Radiolab has a show on randomness (the embed feature doesn’t work) where they discuss an experiment of flipping a coin 100 times. A string of tails appeared 7 times, which seems to be relatively small. Indeed, given 7 coin tosses, the probability of all 7 coming up tails is

[latex]\frac{1}{2^7} = \frac{1}{128} \approx 0.007812 \text{.}[/latex]

As an aside, the probability of all coming up the same side is [latex]\frac{1}{2^6}[/latex] because the initial toss does not matter. All that matters is that all subsequent tosses match.

The discussion sets up an experiment where one group flips a coin 100 times and a second group says they flip a coin 100 times and each reports the results. A statistics professor can then tell the difference because the group that actually flipped the coin got a string of 7 tails which seems unlikely, but is more likely than you think. The show notes that the probability of getting 7 tails is 1 in 6 because there are 14 groups of 7 in 100. Which in one sense is true. But with overlap, there are 94 groups of 7 any one of which can be all tails.

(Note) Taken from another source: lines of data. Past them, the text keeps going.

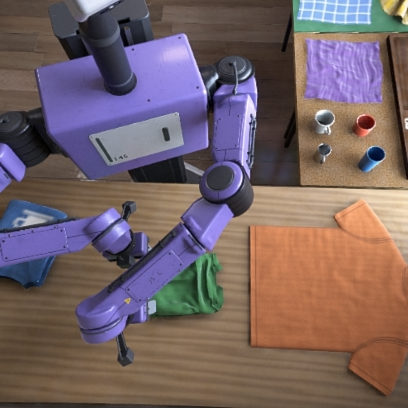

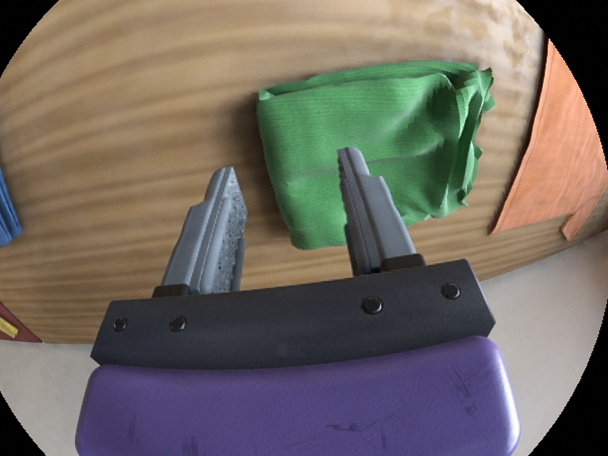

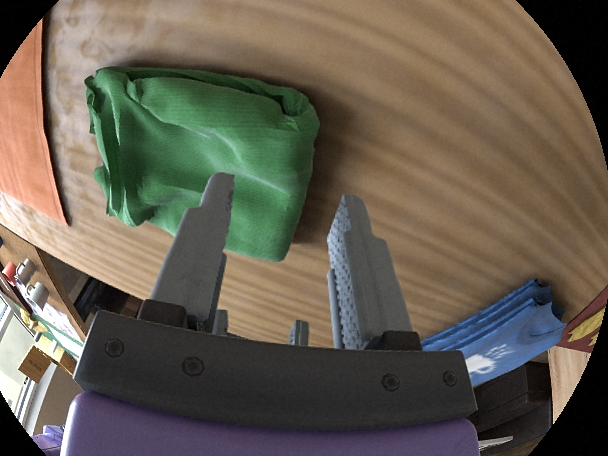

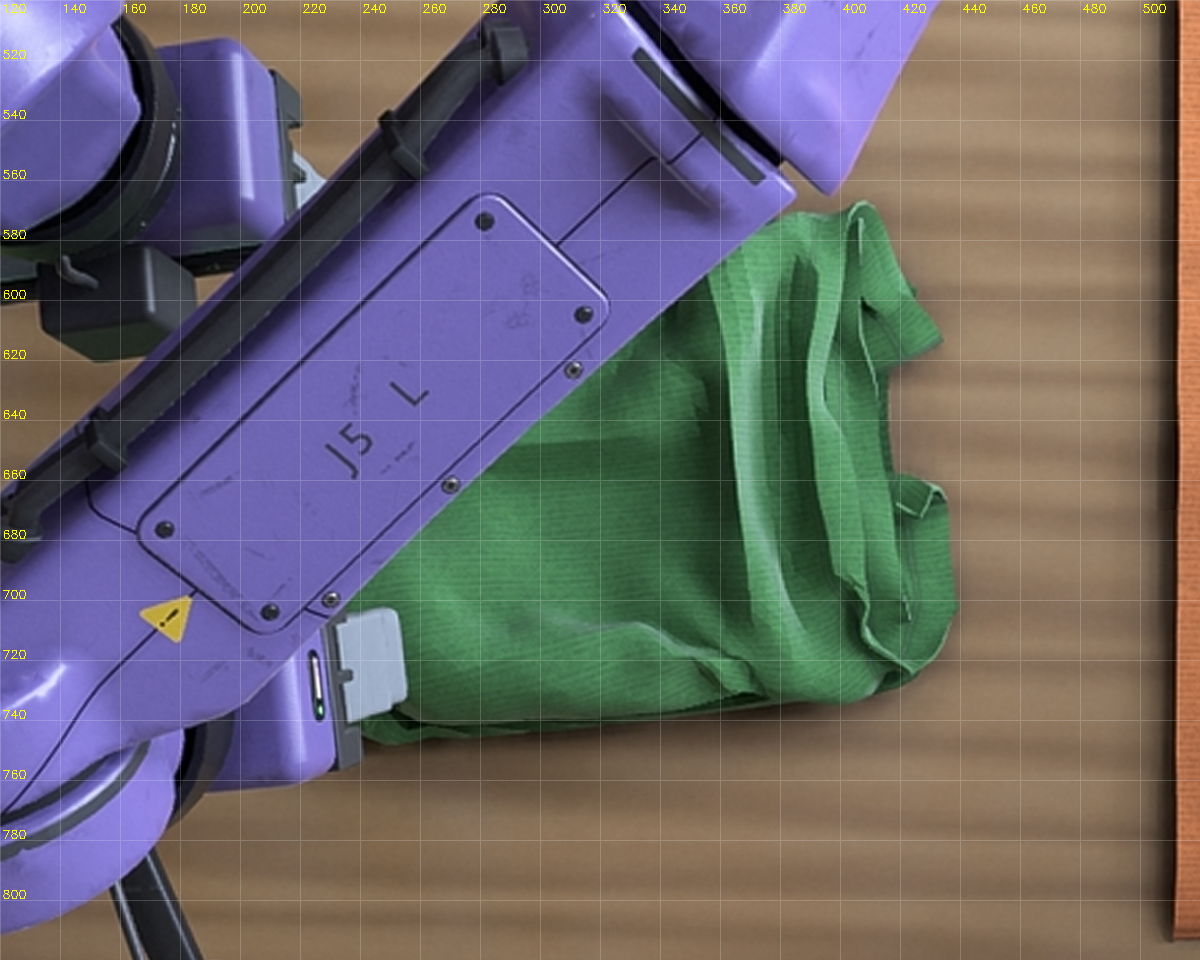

So the probability of getting a string of exactly 7 tails is really

[latex]1 - \big(\frac{127}{128}\big)^{94} \approx 0.521576 \text{.}[/latex]

Or just more than half of all sets of 100 flips will contain a string of 7 tails. And if we can allow that we don’t care about whether the string of 7 is either heads or tails, the probability jumps to more than three-quarters:

[latex]1 - \big(\frac{63}{64}\big)^{94} \approx 0.772440 \text{.}[/latex]

These are all a lot more than the 1 in 6 Radiolab claims.